The largest insight I draw from this paper is the reminder that there
are fairly large-scale activities going on right now that might provide
useful information regarding SRM if we had systems set up to monitor
resulting changes. 

This paper documents one of them - the large reversal of sulfate
loadings in the eastern half of the US, mostly occurring since the 1990
Clean Air Act was passed.  And those reductions will continue.  Rules
promulgated by EPA in the 

last six months will required millions of tons more of SO2 and NOx
reductions over the next 3-5 years.

It would be nice to do a rapid assessment of what additional
instrumentation might produce even more useful information, relevant to
the many unanswered questions  about SRM.  To be sure, most of these
reductions are

occurring in the troposphere and so may not be directly applicable to
SRM in the stratosphere.  Still, I imagine there could be useful
information to be gathered.  It might be much easier to get governments
to devote some

money to such an enhanced measurement effort than to try to stand up
some new "geoengineering program."







From: [email protected]
<mailto:[email protected]>
[mailto:[email protected]
<mailto:[email protected]> ] On Behalf Of Mike MacCracken
Sent: Sunday, April 29, 2012 8:38 PM
To: Geoengineering
Subject: Re: [geo] Regional SRM experiment



Hi David-Very interesting, and just why it might be possible to do
something to limit warming in an area like the Arctic, which, as was
documented over and over again at the Montreal IPY meeting last week, is
changing very fast.

Mike MacCracken

********


On 4/28/12 10:06 AM, "David Hawkins" <MailScanner has detected a
possible fraud attempt from "[email protected]" claiming to be
[email protected] <http://[email protected]> > wrote:

Climatic effects of 1950-2050 changes in US anthropogenic aerosols -
Part 2: Climate response
http://www.atmos-chem-phys.net/12/3349/2012/acp-12-3349-2012.pdf
<http://www.atmos-chem-phys.net/12/3349/2012/acp-12-3349-2012.pdf> 


Reduction in air pollution from coal fired power stations due to
environmental regulations since the 1980s has increased regional global
warming in the Central and Eastern United States.

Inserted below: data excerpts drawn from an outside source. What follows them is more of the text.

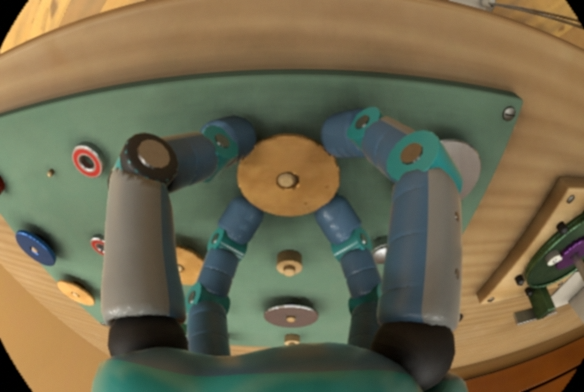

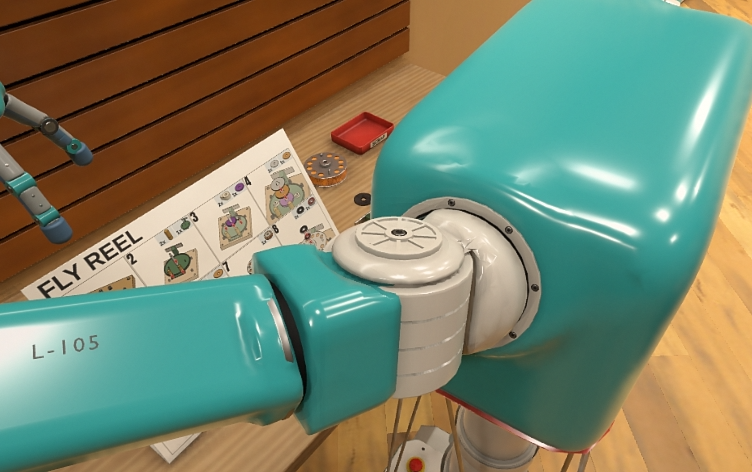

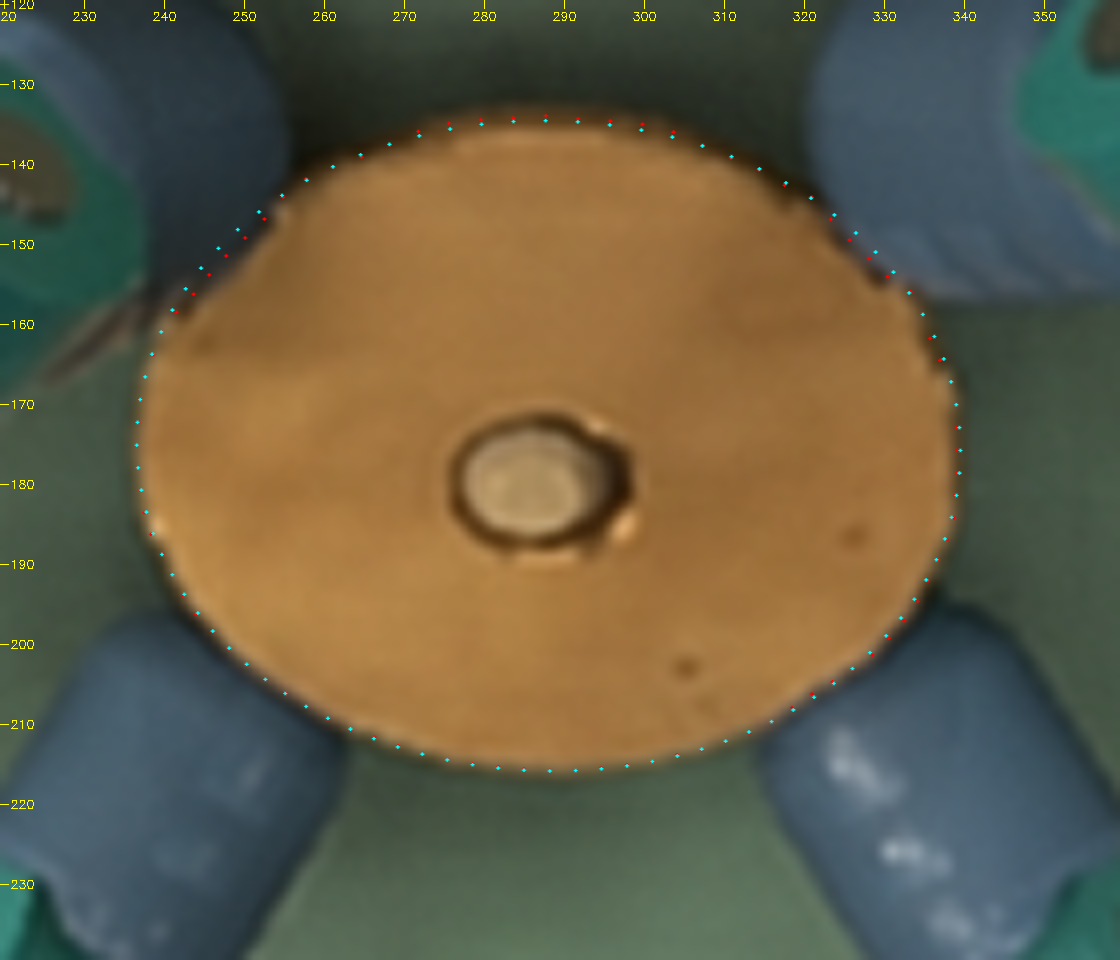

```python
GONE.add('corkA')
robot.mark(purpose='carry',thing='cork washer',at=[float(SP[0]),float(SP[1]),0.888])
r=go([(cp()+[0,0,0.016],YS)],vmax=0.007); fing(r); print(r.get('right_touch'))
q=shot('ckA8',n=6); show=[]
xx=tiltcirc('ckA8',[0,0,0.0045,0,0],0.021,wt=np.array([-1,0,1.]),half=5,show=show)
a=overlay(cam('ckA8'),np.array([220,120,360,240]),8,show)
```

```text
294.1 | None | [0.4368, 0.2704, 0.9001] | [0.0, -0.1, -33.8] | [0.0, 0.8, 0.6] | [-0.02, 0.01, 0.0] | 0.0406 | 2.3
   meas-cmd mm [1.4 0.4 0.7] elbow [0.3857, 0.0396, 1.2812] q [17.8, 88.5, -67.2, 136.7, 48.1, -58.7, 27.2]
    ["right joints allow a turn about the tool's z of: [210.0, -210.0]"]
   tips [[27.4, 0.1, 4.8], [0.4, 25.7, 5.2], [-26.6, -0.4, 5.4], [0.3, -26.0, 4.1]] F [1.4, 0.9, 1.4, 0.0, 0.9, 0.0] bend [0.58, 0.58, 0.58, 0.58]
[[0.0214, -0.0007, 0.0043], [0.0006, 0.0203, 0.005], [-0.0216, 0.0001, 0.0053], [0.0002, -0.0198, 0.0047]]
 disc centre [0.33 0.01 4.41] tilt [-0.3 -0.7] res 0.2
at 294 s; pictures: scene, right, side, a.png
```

Climate scientists
from the Harvard School of Engineering and Applied Sciences (SEAS) found
that particulate pollution, particularly from coal fired power stations,
caused a global warming hole, or a large cold patch reducing
temperatures by up to 1 degree C in the region, particularly lowering
maximum temperatures in Summer and Autumn.



Since I have spent a good deal of the past several decades advocating
for rapid deployment of particle reducing techniques, I guess I can be
tagged as an inadvertent geoengineer.